I’m lying to him about my goal for this conversion project, but my intention is clear to me. I love Miles Brooks. Maybe not in the way he thinks I love him, but it’s love, nonetheless. It still flutters around my heart like fireflies, practically making me glow in his presence. If I can just get him to see that everything I’m doing is to get him to a better, happier life, away from the confines of evangelism, maybe there’s hope that we could wind up together in the end. A fool’s dream, I’m sure, but I dream it with all my heart anyway.

Miles places the camera on its stand and smiles at me. “Just follow my lead, buddy.”

I nod. “Yeah. Okay.”

He sits beside me and squeezes my hand. “I hope you don’t look at me differently, now that you know.”

“What do you mean?”

“You know. That I’m . . .” He closes his eyes and takes a deep breath. “That I used to be gay.” I swallow thickly, but I can’t swallow down the ache spreading through me when I see his sadface. “I just don’t want to lose whatever respect you have for me now that you know. I don’t think I could stand that.”

I know I shouldn’t, but I reach out and squeeze his hand. “I won’t lose respect for you if you don’t lose respect for me.”

A shy smile crosses his face and he runs his fingers through his salt-and-pepper hair. “Alright. No respect lost by either party.” He points at the camera. “Are you ready, buddy?”

“Ready as I’ll ever be.” And, just as I always do when Miles puts on his Pastor Brooks persona, I watch the man I love come alive. He speaks with conviction and surety. Surety that his new ex-gay conversion techniques are foolproof. Surety that I’m almost on the straight and narrow. Surety that he’s going to spark hope in the hearts of all Americans, bringing about a religious awakening. He’s leading gays to the light. A twinge of shame hits me, and a familiar sense of betrayal wraps around me like restraints, holding me in place. Emotionally, at least.

I’m betraying everything I believe in. Whoever stumbles across the YouTube channel is going to think I’m one of . . .them. An ex-gay. They’re going to think I support conversion therapy. My jaw trembles, and Miles bursts into action, pausing the camera and kneeling in front of me, touching my forehead with his, mumbling how proud of me he is. How proud I should be of myself. That we’re going to save so many souls. That’s what he keeps saying over and over, but I don’t care about souls, I care about equality. I care about the queer community. So, I tell myself a little lie—that the ends will justify the means—and I let go of my resistance, letting it fall, along with my Pride.

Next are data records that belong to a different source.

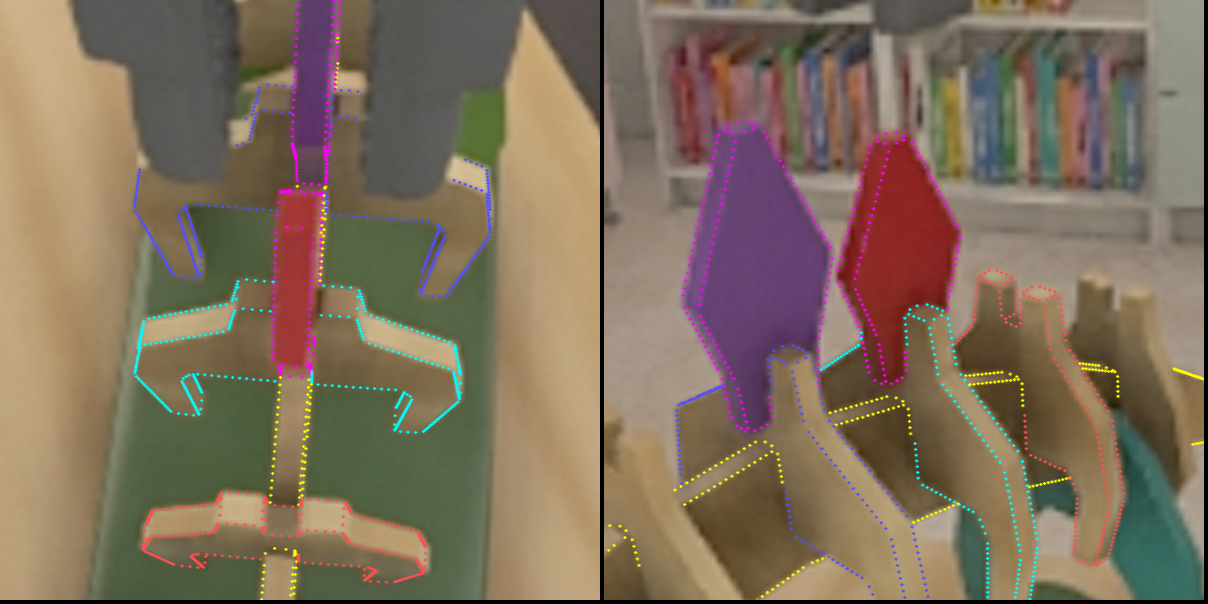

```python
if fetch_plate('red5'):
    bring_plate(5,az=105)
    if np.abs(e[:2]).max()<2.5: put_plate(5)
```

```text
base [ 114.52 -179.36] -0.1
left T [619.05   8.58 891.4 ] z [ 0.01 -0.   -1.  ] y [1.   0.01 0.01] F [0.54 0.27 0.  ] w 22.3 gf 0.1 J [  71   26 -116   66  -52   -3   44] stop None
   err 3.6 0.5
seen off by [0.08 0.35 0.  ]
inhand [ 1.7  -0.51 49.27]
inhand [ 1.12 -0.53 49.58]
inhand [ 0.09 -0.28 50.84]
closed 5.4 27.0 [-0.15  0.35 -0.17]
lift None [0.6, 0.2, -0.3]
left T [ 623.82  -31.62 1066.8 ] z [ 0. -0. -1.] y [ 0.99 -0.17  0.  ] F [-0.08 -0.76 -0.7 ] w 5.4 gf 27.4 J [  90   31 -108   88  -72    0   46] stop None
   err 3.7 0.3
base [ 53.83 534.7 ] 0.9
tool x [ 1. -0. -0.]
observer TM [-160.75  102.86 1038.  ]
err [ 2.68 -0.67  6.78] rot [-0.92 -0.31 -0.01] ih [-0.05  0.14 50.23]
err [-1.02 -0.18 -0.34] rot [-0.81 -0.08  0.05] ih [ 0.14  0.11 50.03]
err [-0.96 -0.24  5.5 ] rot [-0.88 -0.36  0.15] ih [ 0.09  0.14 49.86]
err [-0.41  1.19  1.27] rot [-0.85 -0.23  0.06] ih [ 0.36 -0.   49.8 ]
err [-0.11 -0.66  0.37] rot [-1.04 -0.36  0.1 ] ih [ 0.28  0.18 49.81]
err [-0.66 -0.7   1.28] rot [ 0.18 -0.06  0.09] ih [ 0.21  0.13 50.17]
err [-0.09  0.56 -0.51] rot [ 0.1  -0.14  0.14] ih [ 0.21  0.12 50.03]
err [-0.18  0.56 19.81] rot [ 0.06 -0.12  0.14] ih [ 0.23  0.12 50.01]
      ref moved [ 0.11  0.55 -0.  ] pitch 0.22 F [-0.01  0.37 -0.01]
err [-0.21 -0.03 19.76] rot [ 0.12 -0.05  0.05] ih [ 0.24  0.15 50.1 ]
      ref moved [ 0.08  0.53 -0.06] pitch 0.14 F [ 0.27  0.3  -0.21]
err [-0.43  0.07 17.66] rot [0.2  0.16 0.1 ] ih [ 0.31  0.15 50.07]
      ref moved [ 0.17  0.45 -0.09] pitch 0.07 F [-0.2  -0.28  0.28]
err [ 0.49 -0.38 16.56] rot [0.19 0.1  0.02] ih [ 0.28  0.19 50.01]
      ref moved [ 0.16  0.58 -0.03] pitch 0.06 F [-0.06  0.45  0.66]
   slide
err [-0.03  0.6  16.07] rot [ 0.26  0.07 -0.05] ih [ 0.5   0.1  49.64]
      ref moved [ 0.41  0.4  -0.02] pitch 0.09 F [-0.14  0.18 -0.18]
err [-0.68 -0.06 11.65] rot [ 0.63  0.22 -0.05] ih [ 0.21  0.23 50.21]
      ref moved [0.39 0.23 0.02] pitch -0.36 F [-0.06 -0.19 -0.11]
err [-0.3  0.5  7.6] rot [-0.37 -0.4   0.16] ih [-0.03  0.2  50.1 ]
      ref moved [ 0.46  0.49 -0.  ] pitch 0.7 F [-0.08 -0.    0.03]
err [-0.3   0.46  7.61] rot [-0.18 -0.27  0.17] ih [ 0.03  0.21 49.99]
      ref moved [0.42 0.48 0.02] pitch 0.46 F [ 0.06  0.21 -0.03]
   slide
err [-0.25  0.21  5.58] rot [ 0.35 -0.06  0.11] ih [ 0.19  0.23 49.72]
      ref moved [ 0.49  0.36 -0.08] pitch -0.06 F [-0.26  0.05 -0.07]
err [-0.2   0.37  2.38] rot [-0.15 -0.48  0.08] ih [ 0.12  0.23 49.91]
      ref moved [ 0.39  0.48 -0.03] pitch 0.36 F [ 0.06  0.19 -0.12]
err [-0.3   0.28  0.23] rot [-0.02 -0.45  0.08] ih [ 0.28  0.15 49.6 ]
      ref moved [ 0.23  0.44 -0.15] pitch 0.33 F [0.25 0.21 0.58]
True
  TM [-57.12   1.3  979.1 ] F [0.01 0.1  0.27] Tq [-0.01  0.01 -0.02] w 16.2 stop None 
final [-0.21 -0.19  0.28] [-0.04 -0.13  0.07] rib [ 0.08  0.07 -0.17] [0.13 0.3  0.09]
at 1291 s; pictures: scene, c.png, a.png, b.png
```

Miles gives me a kiss on the forehead, then stands and starts the camera. After explaining his stick-figure therapy method, he asks me to say a few words. They come out like broken glass, slicing at my insides along the way. At the end of my testimony, I tearfully add, “I’m going to be delivered, and so—” My grip tightens around the sofa cushion. “And so can you.”

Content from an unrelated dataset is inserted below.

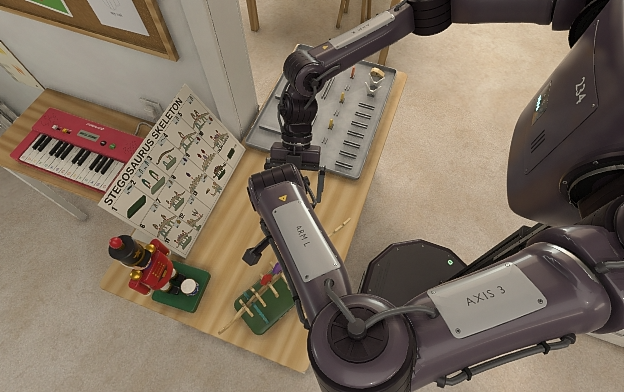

Miles must know how much I’m hurting, because he quickly ends the recording with his signature, “Straight is great” sign-off line, and turns the camera off. Miles turns to me with a smile stretched wide across his face.

“That was perfect, buddy. You did so well.” Before I can react, his arms are around me, crushing me with a hug. “I’m so proud of you, Darren.” When he pulls away, he cups both my cheeks with his hands. “You’re my shining star.”